La terra poi diventa funghi: ovvero trombette dei morti con zabaione salato al whisky torbato, cardoncello fritto alla camomilla con acqua di ostrica, zuppa di spugnole; quale piatto liquido il tè nero di gambi affumicati in infusione nel brodo degli scarti. Segue un tuffo nella storia: il Meelkraut (letteralmente “erbe insieme”), sorta di salsiccetta ottenuta dalle erbe raccolte dalla primavera all’autunno, fermentate come crauti e utilizzate in inverno, quando la neve soffoca il vegetale. Avvolte nella rete di maiale o nel budello, dopo essere state asciugate con la cipolla, venivano ricotte sulla brace per tutta la notte. Qui con una salsa naturalmente piccante ottenuta per estrazione a freddo dagli scarti. L’accompagnamento è Le Bergeron Comme Avant di Anne-Sophie e Jean-François Quénard, dalla Savoia.
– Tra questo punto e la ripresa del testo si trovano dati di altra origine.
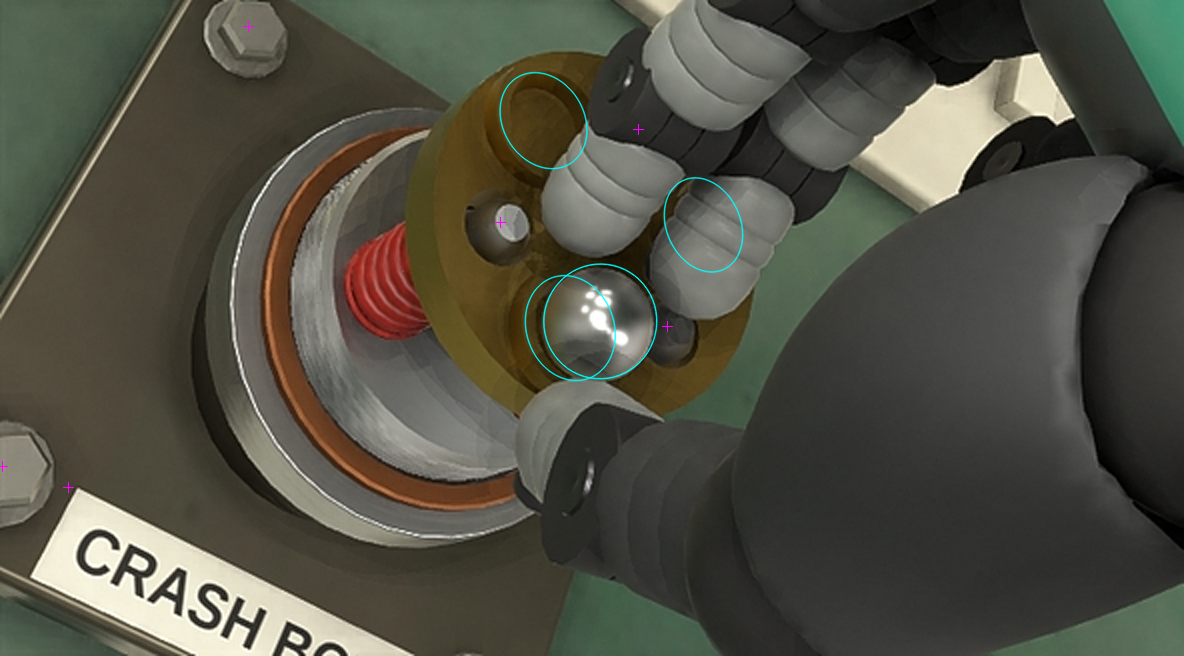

A fare le veci dei dessert provvedono piatti a tendenza dolce: i Gratadei, pasta di semola cotta in brodo di frutta alla brace, condita con frutta fresca, gel di foglie di fico acidulate e gelato di spezie; il gelato ottenuto dallo sciroppo tradizionalmente ricavato dalle pigne di pino mugo macerate nel miele, per il mal di gola e la tosse, con l’aggiunta di grano saraceno, perché le pigne erano tenere e si masticavano, e di insalata di lichene dell’Altopiano; il dito da passare nello sciroppo invecchiato come Balsamico e nella polvere frizzante di erbe selvatiche. Prima della chiusura dedicata agli agrumi e ai gusti primari: per l’umami l’uovo di quaglia marinato all’arancia rossa, liquirizia selvatica e lavanda; per il piccante il cedro con caprino e basilico; per l’amaro cacao, bergamotto e sommacco; per il dolce il pompelmo rosa al caramello di pompelmo; per il grasso la torta di yuzu con gelato al limone e la sua scorza in tisana.